In one of those weird, something-in-the-air Hollywood coincidences, June 2024 will, somehow, see the release of two separate passion-project Westerns in which the star of the piece is also both writer and director. Later in the month we’ll get Kevin Costner’s exceedingly grand-looking Horizon, and for now, perhaps to tide us over or whet our appetites, we’ve got an entire more modest offering from Viggo Mortensen in the form of The Dead Don’t Hurt. It’s an oddly fitting role for this elegiac but sluggish film to play, an appetiser for something more rugged and ambitious that slowly eases you in the world of the Old West without ever quite doing anything thrilling enough with it.

Mortensen stars as Holger Olsen, a Danish immigrant and military veteran making a go of it in a house near an up-and-coming mining town way out west. On a brief sojourn into San Francisco, he meets Vivienne Le Coudy (Vicky Krieps), a French-Canadian flower seller in a relationship with an exceedingly boring posho who is immediately drawn in by Holger’s easy charm and practicality.

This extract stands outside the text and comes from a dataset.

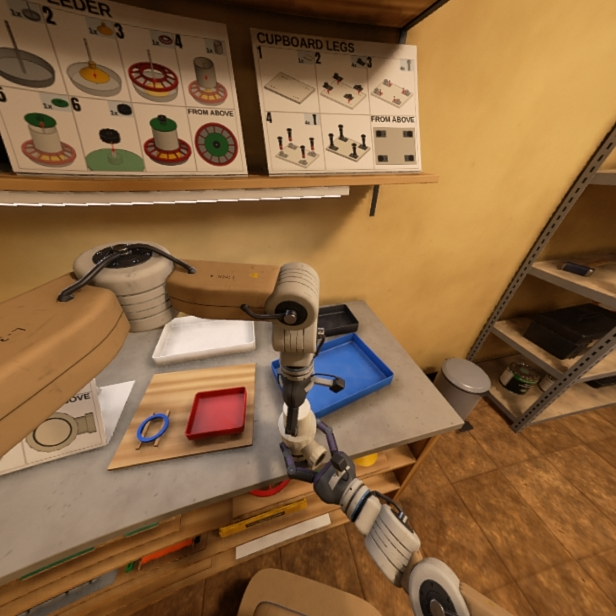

Soon, Vivienne has moved on to Holger’s land, these two outsiders building their lives and love together as a new form of America is built around them.

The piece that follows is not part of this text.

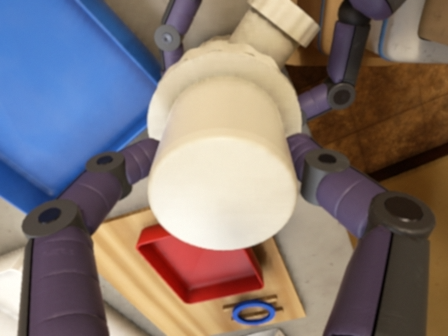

Mortensen and Krieps’s performances and chemistry are easily the highlight of The Dead Don’t Hurt – Krieps has one of the best ‘falling-in-love’ faces of any currently working actor and it’s deployed to full effect here, while Mortensen brings a dignified melancholy to Holger. Their romance is a beacon of sweetness in a story that also includes Holger joining up to fight in the Civil War (which happens entirely off screen) and a conflict with the brutal and rape-y Weston Jeffries (Solly McLeod), whose penchant for violence is backed up by the money and power of his slimy father Alfred (Garrett Dillahunt) and the corrupt local mayor Rudolph Schiller (Danny Huston).

All the building blocks of a classical Western are here (Weston even wears a black hat and rides a black horse), but not enough of it coheres into something truly compelling. Mortensen splits his film into two timelines – one in the ‘past’ as Holger and Vivienne fall in love and face their trials, and one in the ‘present’, which actually opens with Vivienne’s death from syphilis she caught from Weston and Holger’s subsequent quest for revenge.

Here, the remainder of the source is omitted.